広く美しい海岸と、小さく美しい鉄道駅を探訪する〜佐賀県唐津市。
いきなり個人的な話で恐縮ですが、僕の出生地は佐賀県の唐津市です。
とは言え、生まれて間もなく家族で上京してきたので、昔の街の記憶があるわけではなく、幼なじみがいるわけでもありません。それでも数年に一回、夏になると訪ねていた「おばあちゃんの家」があったので、夏休みの記憶は満載です。
これはコロナ禍に入る前の年、2019年の夏に訪ねたときのようすです。今はもう「おばあちゃん」はいませんが、こうして久しぶりに来てみると、唐津の海は相変わらず美しかった。そして意外にも、この街には美しい駅が多いことに気づきました。この後に建て替えられた駅もありますが、そんな記録です。
写真家の荒木経惟さんにとっても、思い出の厳木駅。
まず最初は山の中から。これはJR唐津線の厳木(きゅうらぎ)駅です。
写真家の荒木経惟さんが、奥さまの陽子さんとの新婚旅行でこの駅に立ち寄っており、代表的な写真集『センチメンタルな旅』の中に、この駅と給水塔が登場します。

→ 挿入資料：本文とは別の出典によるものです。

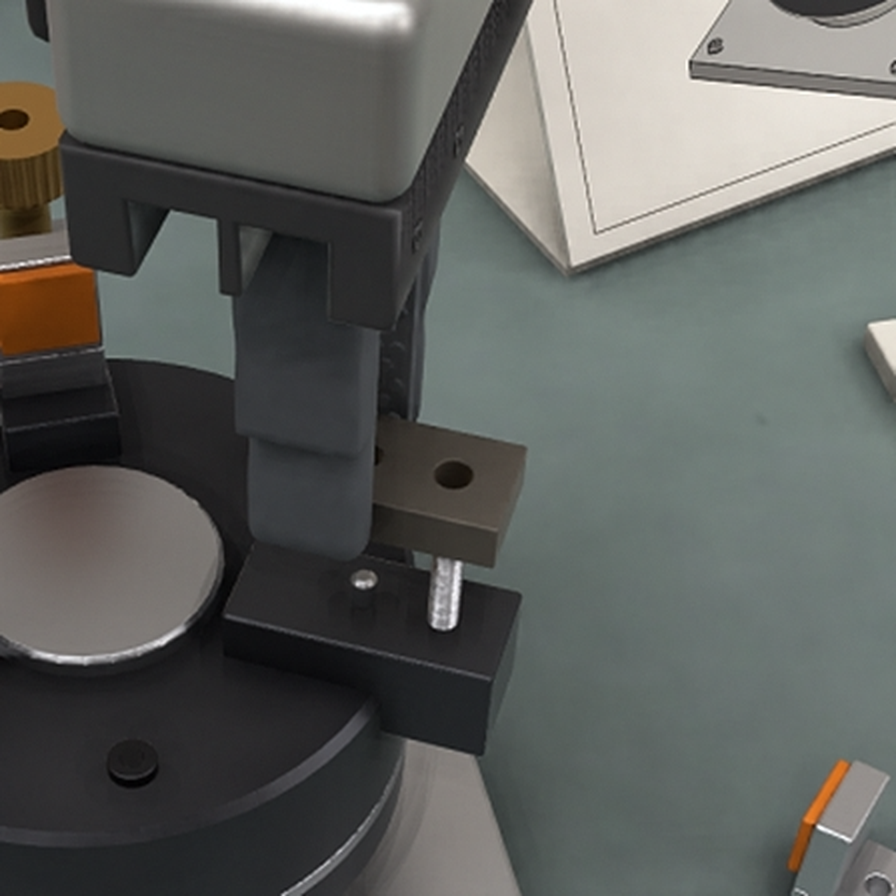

その旅のようすは、1997年に公開された映画、『東京日和』でセンチメンタルに再現されました。荒木さん役は竹中直人さん、陽子さん役を中山美穂さんが演じ、第21回日本アカデミー賞の優秀作品賞を受賞しています。荒木さんご自身も、この駅で、車掌役として一瞬だけ出演していましたっけ。
ジャック・マイヨールも撮影をした、虹の松原駅。
路線は飛んで、JR筑肥線。この路線は博多市内から地下鉄が乗り入れ、姪の浜駅から唐津駅に至る九州北部の主要路線です。乗降客は通勤客や通学の中高生など、大都市圏の通勤電車と変わりません。とは言え、沿線の風景は美しく、駅もまた、オモムキのある駅が多いのです。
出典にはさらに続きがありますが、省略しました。